IF we want more students from disadvantaged backgrounds to go to university, as we should, how will that be funded? Earlier this month, The Herald estimated that the Scottish Government’s target for widening access would mean recruiting around 1,600 more students from disadvantaged backgrounds each year by 2030, with an implied annual cost of just over £50 million, if the system were to grow by that amount.

An alternative would be to change who goes to university. Discussing its proposal for lower “access thresholds” for certain applicants, the Scottish Government’s Commission on Widening Access declared itself “mindful” of possible “concerns about the displacement of other applicants .... however, if we are serious about achieving a fairer Scotland, this will require some movement across the system and a breaking down of entrenched patterns of advantage”.

The commission’s language of fairness is seductive. It’s more questionable, however, whether displacement would in fact break down “entrenched advantage”. The most privileged will not necessarily be the ones who take the hit. Competition for places in Scotland is already tight. If more of the existing places are set aside for widening access, applicants with the strongest exam results will continue to be best placed to succeed in competing for the ones which are left. Step forward the children of the professional classes, the privately-educated, and those whose parents can most easily afford the catchment of high-achieving state schools such as Jordanhill, Mearns Castle or Boroughmuir.

The applicants most vulnerable to displacement will not be these young people, but those from less academically intense schools and from families with less experience of higher education, but who do not meet the widening access criteria. There are already signs in the Ucas figures that young people from areas which already have relatively high levels of university participation have been less affected by the increased competition for places than those from areas where levels of participation are more middling. Further, the Scottish Government’s access policy is aimed at present at those who come from the most disadvantaged 40 per cent of postcodes. But in 2014-15, almost half of those on the lowest rate of Young Student Bursary, with family incomes below £17,000, lived outside these areas.

There are some safety valves in the system which the Scottish Government may be hoping to exploit. At present, the number of 18-year-olds is falling, and is due to do so for a few years more. However, to date the fall has been more than offset by a rise in application rates, and by 2030 the number of 18-year-olds will be back up at the current level.

Some courses already only recruit the highest-scoring applicants, and will not or cannot easily expand. Some candidates displaced from these might go instead to Russell Group universities elsewhere in the UK, rather than seek an alternative course in Scotland. Recent research suggests that young people from better-off families in Scotland are already more willing to look south and are less deterred by the prospect of taking out a loan for fees, to be repaid later pro rata earnings. So some middle class displacement from the Scottish system may occur, but probably not on a large scale.

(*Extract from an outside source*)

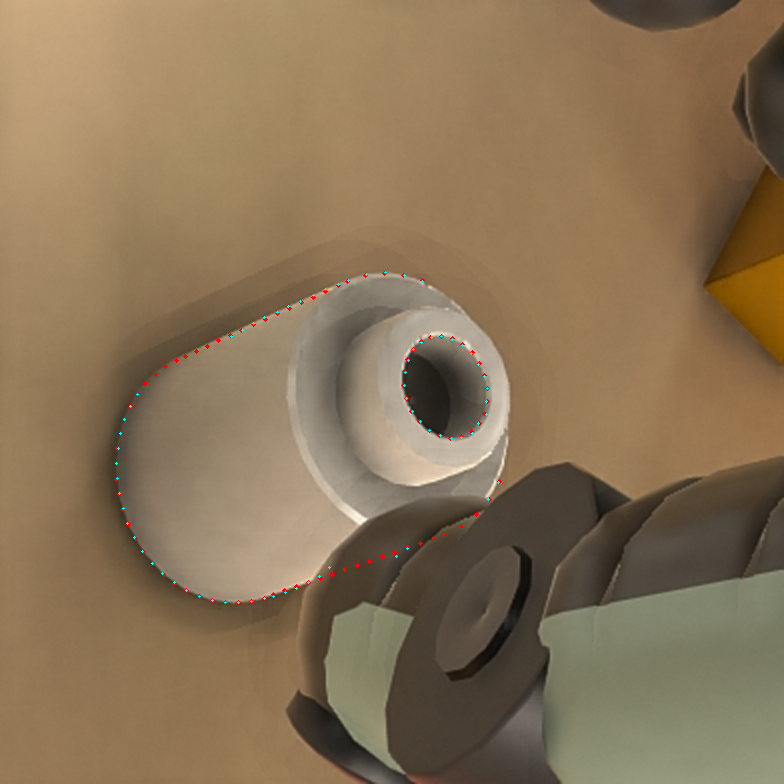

More substantially, the number of EU students in Government-funded places is much larger than the number of extra places needed to deal with the plans to widen access. The Scottish Government is currently focusing its attention on remaining engaged with the EU. However, in March 2011 the then Cabinet Secretary for Education, Michael Russell MSP, now leading for the Scottish Government on Brexit, told the Scottish Parliament that “I have long had concerns about the subsidy we pay for EU students … so I intend to explore further, within the boundaries of European law, the possibility of reducing this”. The Scottish Government has guaranteed to continue free tuition for those EU students who are in the system when the UK leaves the EU. But ministers and officials are unlikely to have missed the longer-term potential to reduce the pressure on government-funded places, should EU law cease to be relevant.

So Brexit, however unwelcome to the Scottish Government in other ways, may yet come to its rescue here. If not, however, its commitment to widening access will mean some difficult decisions, within which reliance on displacement, far from “breaking down entrenched advantage”, would risk entrenching it further.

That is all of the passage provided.